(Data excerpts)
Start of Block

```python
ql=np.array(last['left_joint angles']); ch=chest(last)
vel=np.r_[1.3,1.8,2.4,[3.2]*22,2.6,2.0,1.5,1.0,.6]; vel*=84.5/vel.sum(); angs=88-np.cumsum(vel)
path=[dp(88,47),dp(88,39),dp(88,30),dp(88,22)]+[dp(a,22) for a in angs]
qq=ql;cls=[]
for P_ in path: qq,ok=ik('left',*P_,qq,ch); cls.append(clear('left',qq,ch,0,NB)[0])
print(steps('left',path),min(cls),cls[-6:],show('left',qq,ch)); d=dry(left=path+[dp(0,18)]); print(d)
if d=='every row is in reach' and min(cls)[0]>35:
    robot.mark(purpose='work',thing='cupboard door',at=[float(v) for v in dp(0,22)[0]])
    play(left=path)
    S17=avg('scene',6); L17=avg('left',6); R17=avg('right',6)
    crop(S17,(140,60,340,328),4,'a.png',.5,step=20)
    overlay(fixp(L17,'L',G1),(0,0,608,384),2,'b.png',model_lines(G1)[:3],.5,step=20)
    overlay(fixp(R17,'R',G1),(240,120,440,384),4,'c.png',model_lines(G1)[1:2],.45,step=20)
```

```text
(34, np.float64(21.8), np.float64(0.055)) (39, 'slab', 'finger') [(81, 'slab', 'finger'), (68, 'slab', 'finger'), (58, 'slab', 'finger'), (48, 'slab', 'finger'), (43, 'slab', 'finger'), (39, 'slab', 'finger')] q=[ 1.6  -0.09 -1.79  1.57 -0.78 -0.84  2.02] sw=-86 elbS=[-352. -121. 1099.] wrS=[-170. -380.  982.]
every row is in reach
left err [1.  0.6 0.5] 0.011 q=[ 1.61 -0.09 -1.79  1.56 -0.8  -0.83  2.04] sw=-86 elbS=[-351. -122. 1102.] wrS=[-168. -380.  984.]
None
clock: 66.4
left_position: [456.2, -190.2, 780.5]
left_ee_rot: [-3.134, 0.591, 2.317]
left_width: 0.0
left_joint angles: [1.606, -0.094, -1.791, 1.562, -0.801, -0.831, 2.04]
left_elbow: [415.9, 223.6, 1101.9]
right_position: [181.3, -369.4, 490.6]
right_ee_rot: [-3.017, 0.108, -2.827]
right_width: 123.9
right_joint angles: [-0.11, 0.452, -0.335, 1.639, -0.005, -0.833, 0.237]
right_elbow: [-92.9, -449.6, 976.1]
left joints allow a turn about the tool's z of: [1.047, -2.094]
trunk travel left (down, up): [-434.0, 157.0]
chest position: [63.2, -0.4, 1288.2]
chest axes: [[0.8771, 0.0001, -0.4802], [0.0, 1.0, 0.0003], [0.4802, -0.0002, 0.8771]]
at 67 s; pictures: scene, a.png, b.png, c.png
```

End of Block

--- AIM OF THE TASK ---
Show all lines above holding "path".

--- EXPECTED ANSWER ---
path=[dp(88,47),dp(88,39),dp(88,30),dp(88,22)]+[dp(a,22) for a in angs]
for P_ in path: qq,ok=ik('left',*P_,qq,ch); cls.append(clear('left',qq,ch,0,NB)[0])
print(steps('left',path),min(cls),cls[-6:],show('left',qq,ch)); d=dry(left=path+[dp(0,18)]); print(d)
    play(left=path)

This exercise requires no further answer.